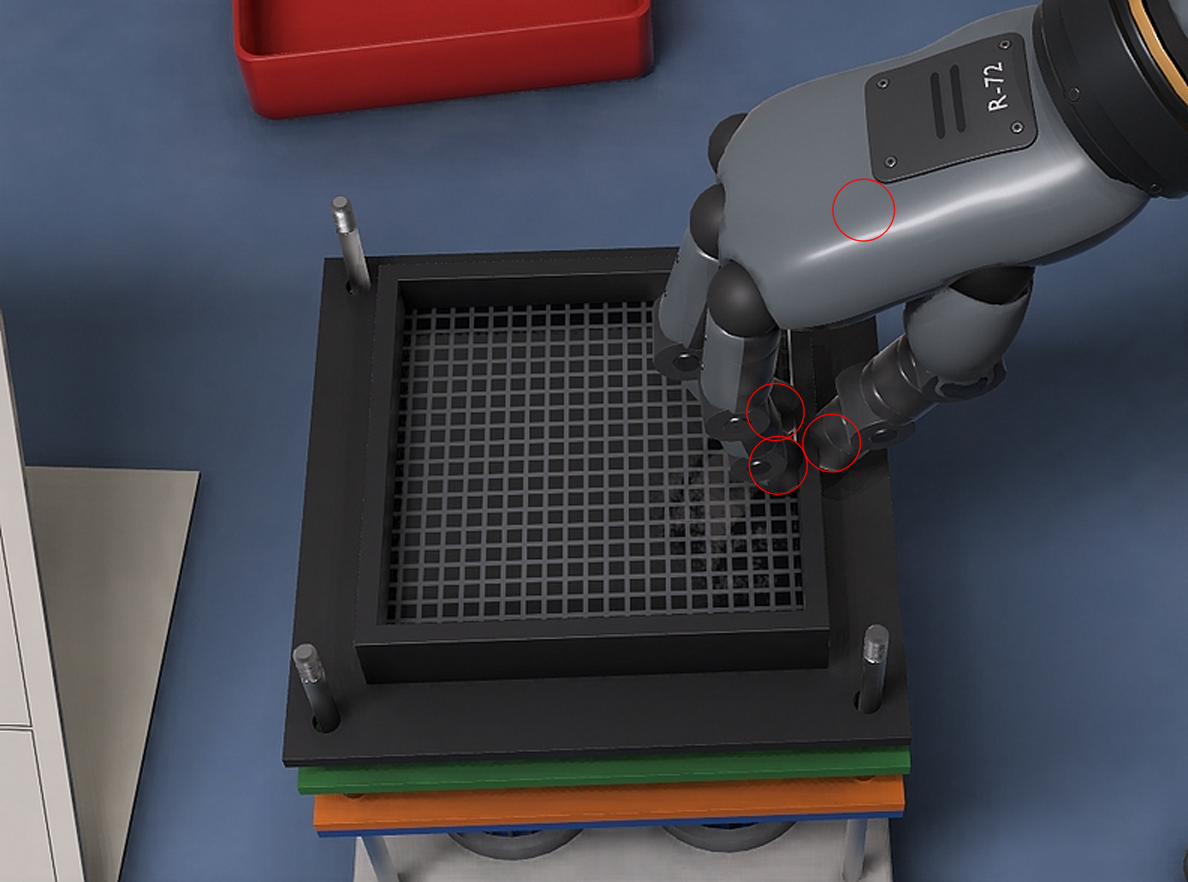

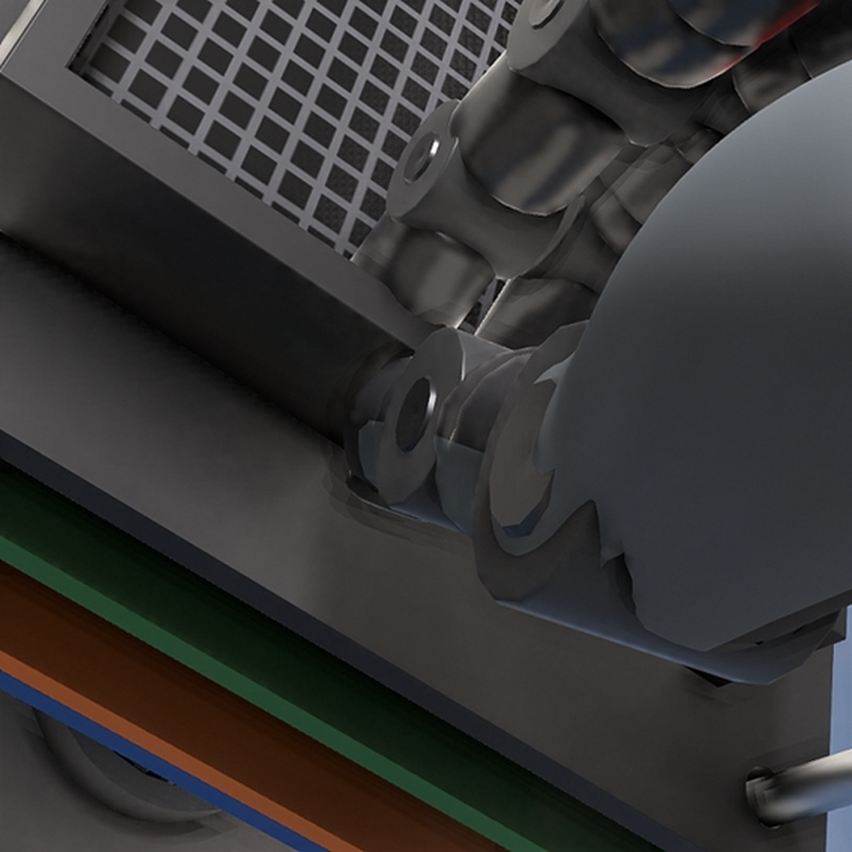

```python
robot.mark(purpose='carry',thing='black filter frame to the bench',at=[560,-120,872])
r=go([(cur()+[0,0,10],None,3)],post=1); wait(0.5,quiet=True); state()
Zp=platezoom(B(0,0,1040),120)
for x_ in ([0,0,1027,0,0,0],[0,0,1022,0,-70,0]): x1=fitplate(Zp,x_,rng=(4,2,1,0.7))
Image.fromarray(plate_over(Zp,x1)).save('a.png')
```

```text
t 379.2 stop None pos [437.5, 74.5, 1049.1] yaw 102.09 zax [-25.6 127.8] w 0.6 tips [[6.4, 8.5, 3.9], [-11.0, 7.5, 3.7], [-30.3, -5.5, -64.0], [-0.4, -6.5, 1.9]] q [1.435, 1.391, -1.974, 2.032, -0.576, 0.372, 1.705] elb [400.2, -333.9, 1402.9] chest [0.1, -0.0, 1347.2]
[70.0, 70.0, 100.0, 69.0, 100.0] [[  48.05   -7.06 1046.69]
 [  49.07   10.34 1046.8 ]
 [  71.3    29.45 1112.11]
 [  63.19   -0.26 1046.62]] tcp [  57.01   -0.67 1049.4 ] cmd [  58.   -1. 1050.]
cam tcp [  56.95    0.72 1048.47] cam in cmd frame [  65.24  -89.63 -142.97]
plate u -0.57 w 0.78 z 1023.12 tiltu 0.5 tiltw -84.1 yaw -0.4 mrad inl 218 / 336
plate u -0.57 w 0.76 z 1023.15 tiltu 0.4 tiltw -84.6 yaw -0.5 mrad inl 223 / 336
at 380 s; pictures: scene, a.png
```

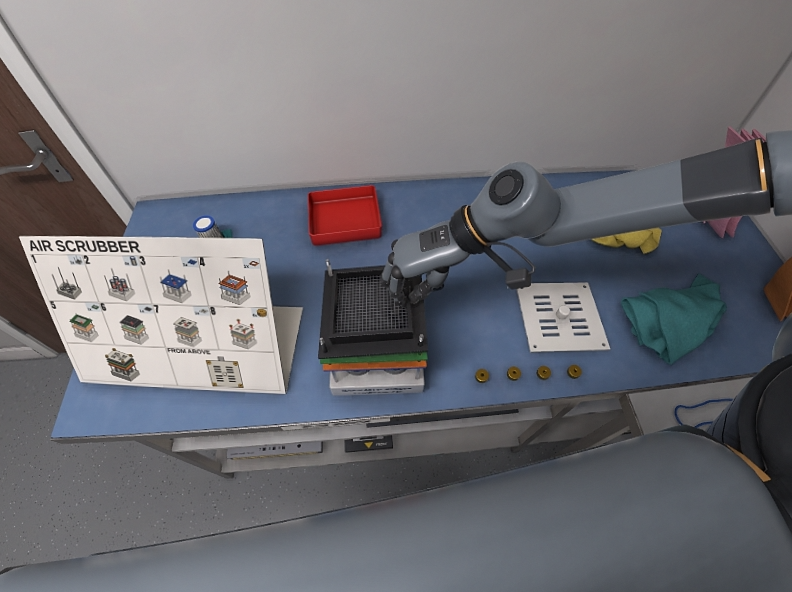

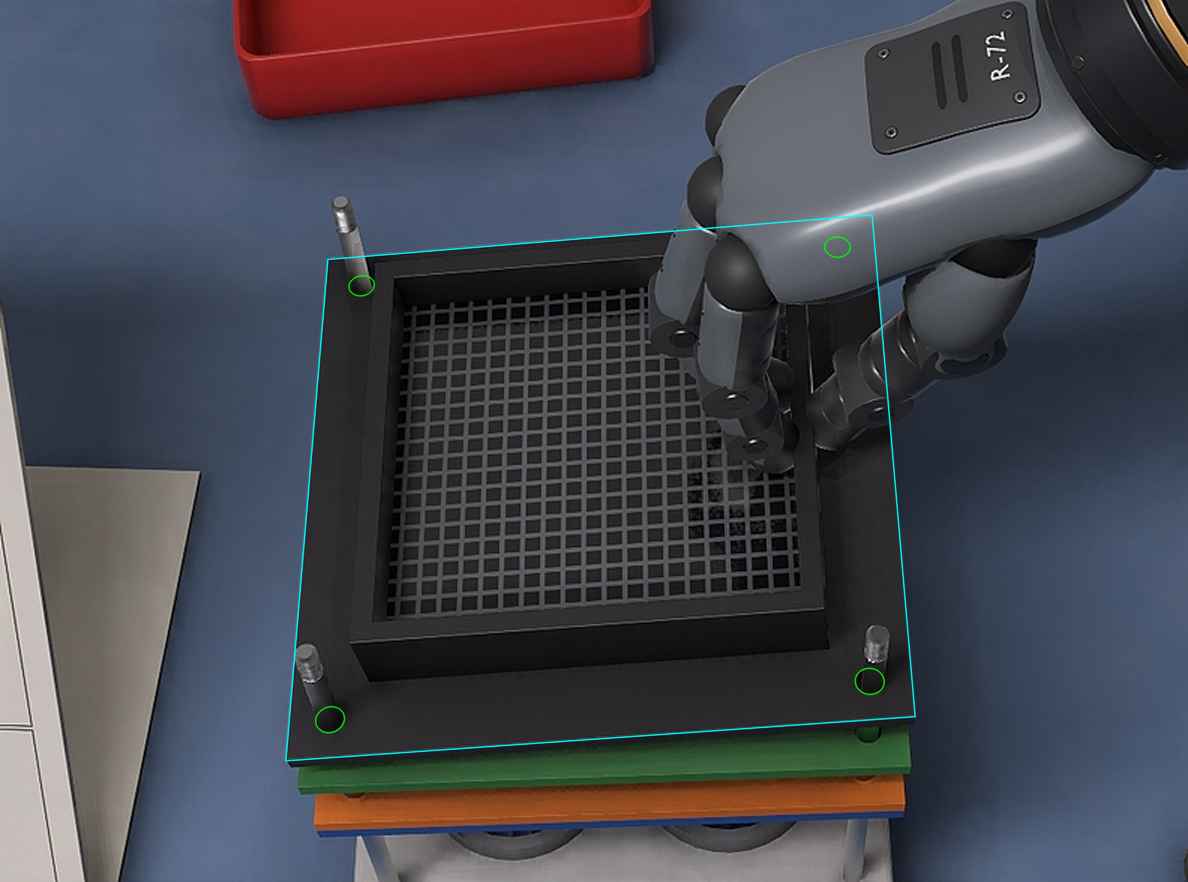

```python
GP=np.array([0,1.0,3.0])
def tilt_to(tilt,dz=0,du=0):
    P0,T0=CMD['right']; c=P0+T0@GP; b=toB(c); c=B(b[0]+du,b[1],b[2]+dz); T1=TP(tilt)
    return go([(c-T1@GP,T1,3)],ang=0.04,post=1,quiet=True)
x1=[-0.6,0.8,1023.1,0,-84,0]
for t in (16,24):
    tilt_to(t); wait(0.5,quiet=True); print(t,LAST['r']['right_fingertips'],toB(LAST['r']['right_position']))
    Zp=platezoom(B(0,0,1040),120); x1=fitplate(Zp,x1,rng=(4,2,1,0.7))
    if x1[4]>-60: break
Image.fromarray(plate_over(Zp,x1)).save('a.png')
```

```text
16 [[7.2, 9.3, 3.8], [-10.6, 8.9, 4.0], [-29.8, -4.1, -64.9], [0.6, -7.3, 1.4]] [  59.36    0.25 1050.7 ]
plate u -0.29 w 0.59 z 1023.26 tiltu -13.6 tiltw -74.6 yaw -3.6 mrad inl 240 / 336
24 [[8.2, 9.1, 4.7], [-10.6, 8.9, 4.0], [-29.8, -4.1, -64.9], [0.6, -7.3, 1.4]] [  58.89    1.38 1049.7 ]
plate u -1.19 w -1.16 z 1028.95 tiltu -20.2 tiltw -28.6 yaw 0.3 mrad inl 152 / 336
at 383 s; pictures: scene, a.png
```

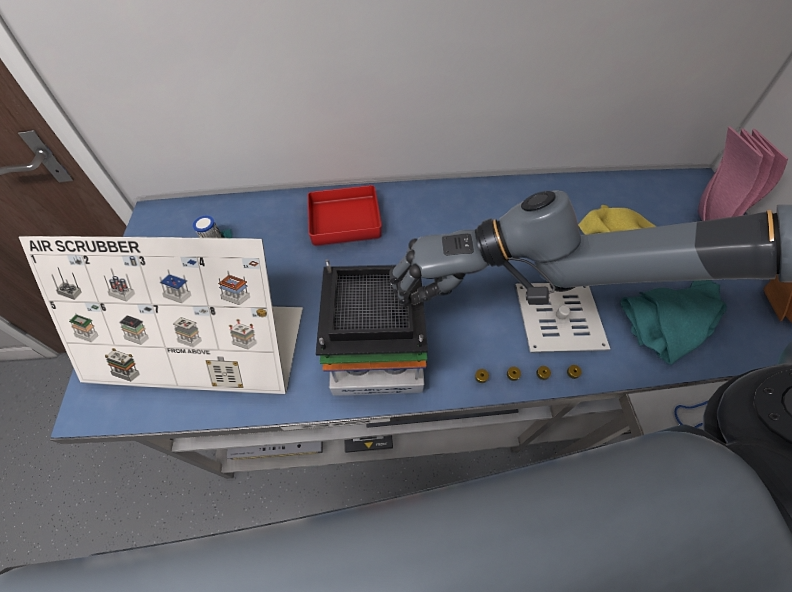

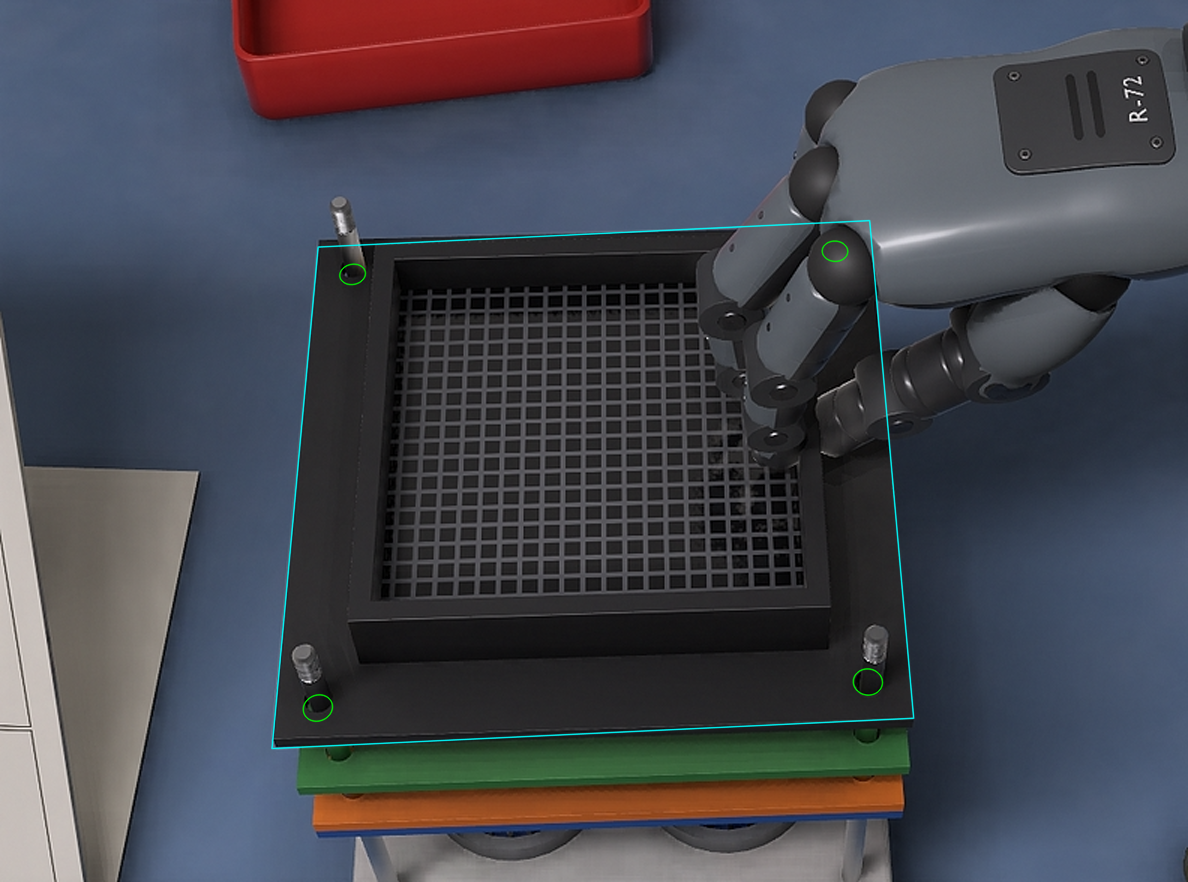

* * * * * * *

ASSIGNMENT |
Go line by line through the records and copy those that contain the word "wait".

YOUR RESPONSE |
r=go([(cur()+[0,0,10],None,3)],post=1); wait(0.5,quiet=True); state()
    tilt_to(t); wait(0.5,quiet=True); print(t,LAST['r']['right_fingertips'],toB(LAST['r']['right_position']))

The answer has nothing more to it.